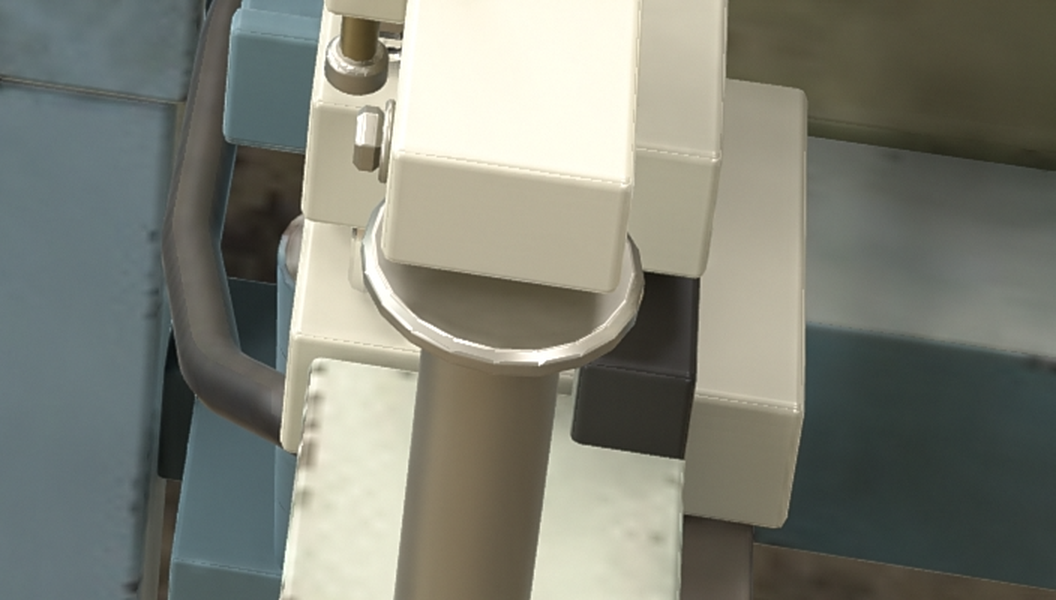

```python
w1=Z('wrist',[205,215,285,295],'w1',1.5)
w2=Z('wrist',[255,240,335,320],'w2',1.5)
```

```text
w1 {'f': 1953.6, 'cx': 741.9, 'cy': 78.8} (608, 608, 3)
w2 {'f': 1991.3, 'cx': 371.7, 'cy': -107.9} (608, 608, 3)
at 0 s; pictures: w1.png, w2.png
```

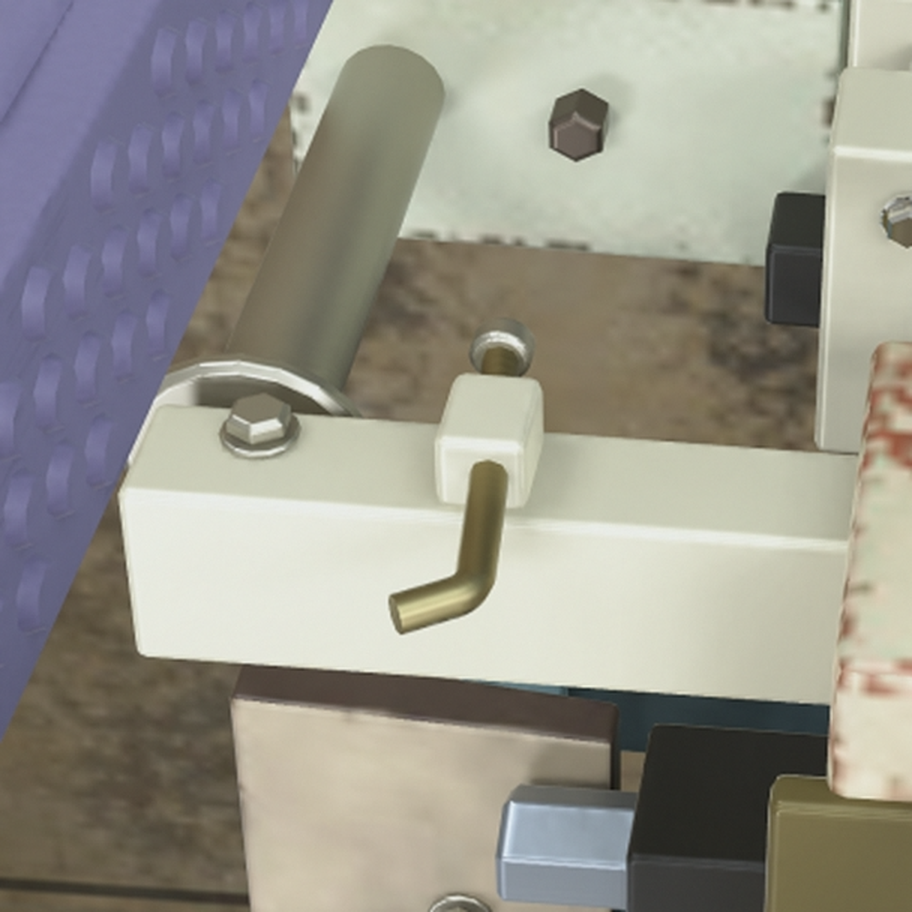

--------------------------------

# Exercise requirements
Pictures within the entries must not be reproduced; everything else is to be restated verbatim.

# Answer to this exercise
```python
w1=Z('wrist',[205,215,285,295],'w1',1.5)
w2=Z('wrist',[255,240,335,320],'w2',1.5)
```

```text
w1 {'f': 1953.6, 'cx': 741.9, 'cy': 78.8} (608, 608, 3)
w2 {'f': 1991.3, 'cx': 371.7, 'cy': -107.9} (608, 608, 3)
at 0 s; pictures: w1.png, w2.png
```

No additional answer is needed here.